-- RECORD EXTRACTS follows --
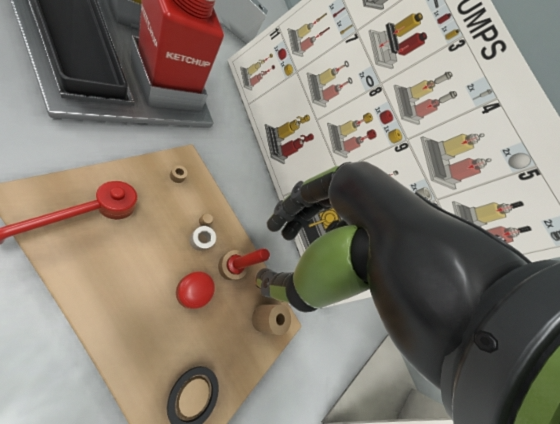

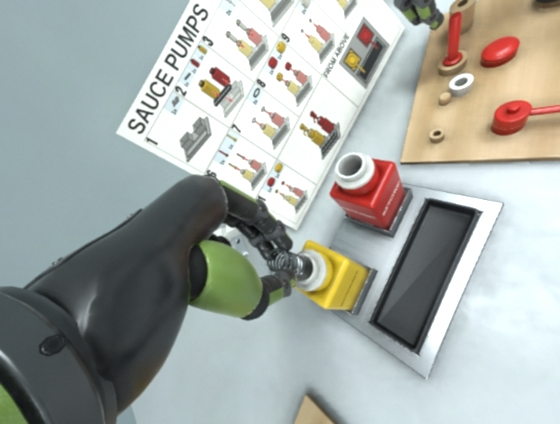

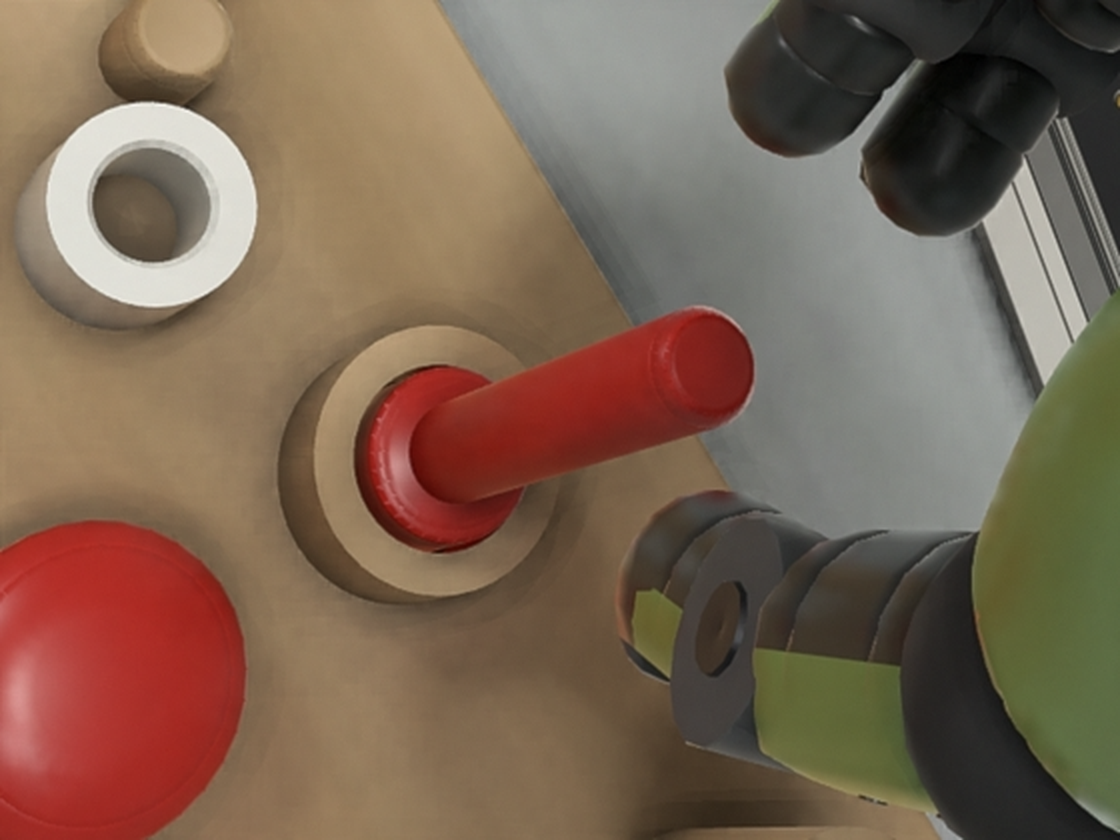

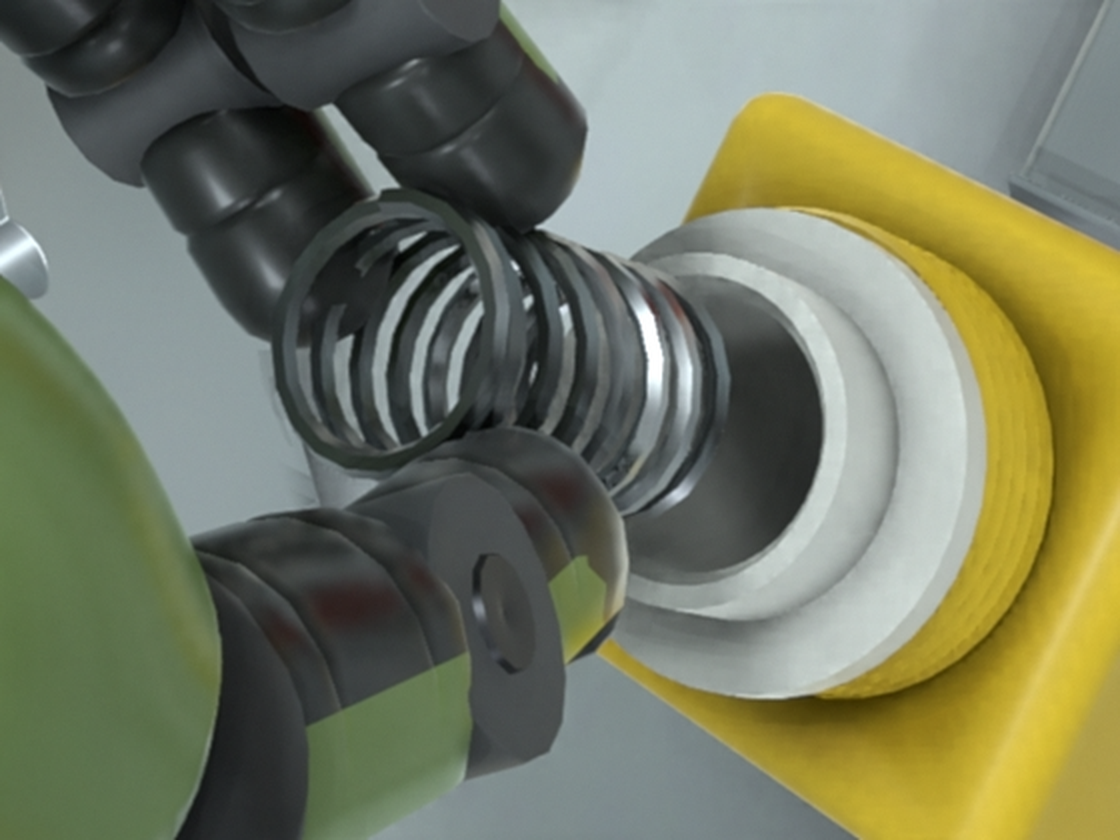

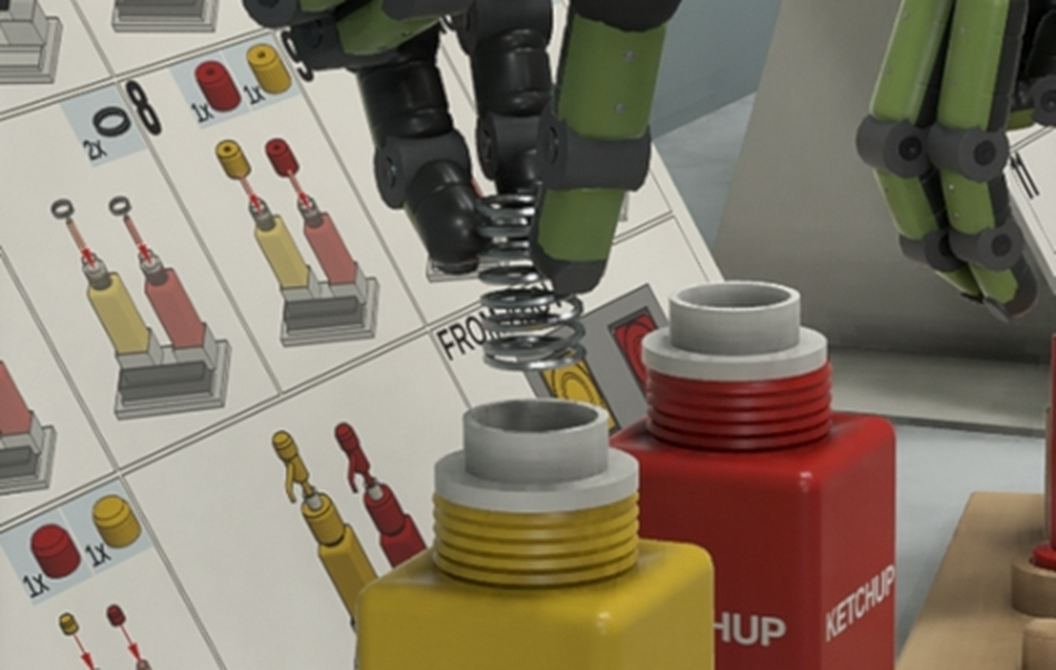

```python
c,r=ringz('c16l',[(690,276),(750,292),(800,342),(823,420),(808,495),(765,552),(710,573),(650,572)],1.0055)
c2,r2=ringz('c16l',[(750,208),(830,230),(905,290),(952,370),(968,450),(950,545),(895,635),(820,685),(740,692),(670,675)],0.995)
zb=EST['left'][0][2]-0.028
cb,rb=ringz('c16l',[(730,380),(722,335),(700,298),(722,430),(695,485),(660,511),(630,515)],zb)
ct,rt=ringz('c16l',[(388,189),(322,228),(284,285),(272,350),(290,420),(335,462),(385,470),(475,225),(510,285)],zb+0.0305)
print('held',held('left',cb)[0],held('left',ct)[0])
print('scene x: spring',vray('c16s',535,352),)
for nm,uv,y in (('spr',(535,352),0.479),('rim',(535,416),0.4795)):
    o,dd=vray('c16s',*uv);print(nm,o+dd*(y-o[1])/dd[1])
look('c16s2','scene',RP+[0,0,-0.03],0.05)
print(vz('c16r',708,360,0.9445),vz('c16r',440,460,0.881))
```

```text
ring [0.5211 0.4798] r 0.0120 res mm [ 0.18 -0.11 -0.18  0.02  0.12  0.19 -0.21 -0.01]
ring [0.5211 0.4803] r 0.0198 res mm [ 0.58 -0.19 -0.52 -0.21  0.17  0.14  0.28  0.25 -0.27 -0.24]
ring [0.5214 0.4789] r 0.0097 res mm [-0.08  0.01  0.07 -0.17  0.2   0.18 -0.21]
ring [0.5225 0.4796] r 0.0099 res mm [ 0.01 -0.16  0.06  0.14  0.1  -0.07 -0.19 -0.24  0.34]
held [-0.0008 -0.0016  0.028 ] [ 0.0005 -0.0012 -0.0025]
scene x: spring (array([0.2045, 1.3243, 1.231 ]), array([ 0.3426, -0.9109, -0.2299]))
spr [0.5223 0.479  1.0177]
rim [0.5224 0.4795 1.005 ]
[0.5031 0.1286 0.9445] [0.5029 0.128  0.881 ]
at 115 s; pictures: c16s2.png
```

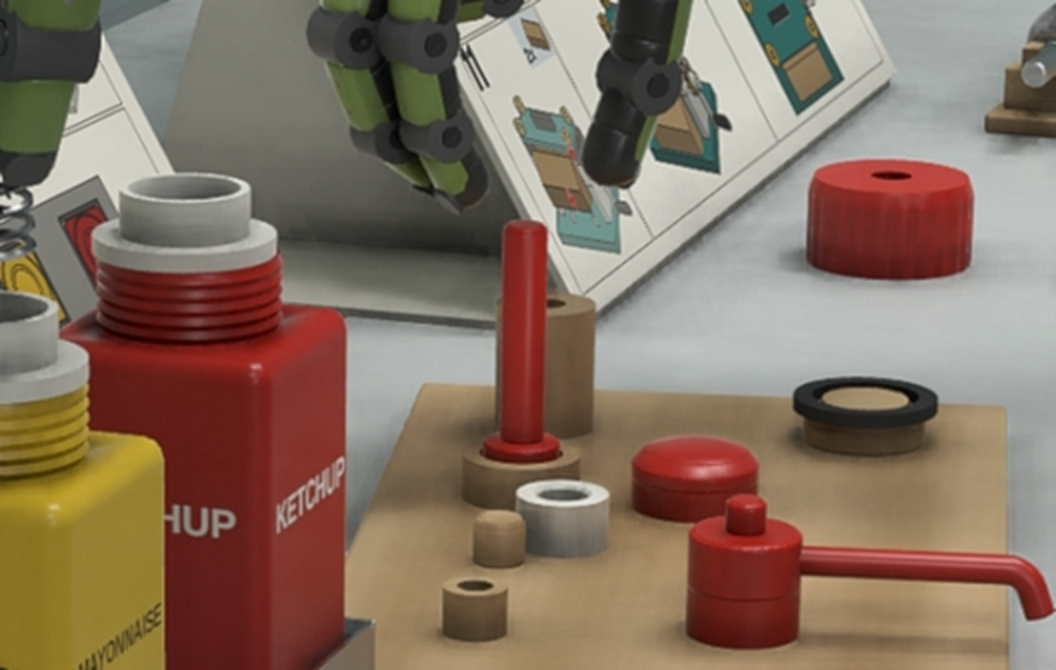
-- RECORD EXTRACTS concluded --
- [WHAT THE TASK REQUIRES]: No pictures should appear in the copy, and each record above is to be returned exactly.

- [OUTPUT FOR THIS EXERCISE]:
```python
c,r=ringz('c16l',[(690,276),(750,292),(800,342),(823,420),(808,495),(765,552),(710,573),(650,572)],1.0055)
c2,r2=ringz('c16l',[(750,208),(830,230),(905,290),(952,370),(968,450),(950,545),(895,635),(820,685),(740,692),(670,675)],0.995)
zb=EST['left'][0][2]-0.028
cb,rb=ringz('c16l',[(730,380),(722,335),(700,298),(722,430),(695,485),(660,511),(630,515)],zb)
ct,rt=ringz('c16l',[(388,189),(322,228),(284,285),(272,350),(290,420),(335,462),(385,470),(475,225),(510,285)],zb+0.0305)
print('held',held('left',cb)[0],held('left',ct)[0])
print('scene x: spring',vray('c16s',535,352),)
for nm,uv,y in (('spr',(535,352),0.479),('rim',(535,416),0.4795)):
    o,dd=vray('c16s',*uv);print(nm,o+dd*(y-o[1])/dd[1])
look('c16s2','scene',RP+[0,0,-0.03],0.05)
print(vz('c16r',708,360,0.9445),vz('c16r',440,460,0.881))
```

```text
ring [0.5211 0.4798] r 0.0120 res mm [ 0.18 -0.11 -0.18  0.02  0.12  0.19 -0.21 -0.01]
ring [0.5211 0.4803] r 0.0198 res mm [ 0.58 -0.19 -0.52 -0.21  0.17  0.14  0.28  0.25 -0.27 -0.24]
ring [0.5214 0.4789] r 0.0097 res mm [-0.08  0.01  0.07 -0.17  0.2   0.18 -0.21]
ring [0.5225 0.4796] r 0.0099 res mm [ 0.01 -0.16  0.06  0.14  0.1  -0.07 -0.19 -0.24  0.34]
held [-0.0008 -0.0016  0.028 ] [ 0.0005 -0.0012 -0.0025]
scene x: spring (array([0.2045, 1.3243, 1.231 ]), array([ 0.3426, -0.9109, -0.2299]))
spr [0.5223 0.479  1.0177]
rim [0.5224 0.4795 1.005 ]
[0.5031 0.1286 0.9445] [0.5029 0.128  0.881 ]
at 115 s; pictures: c16s2.png
```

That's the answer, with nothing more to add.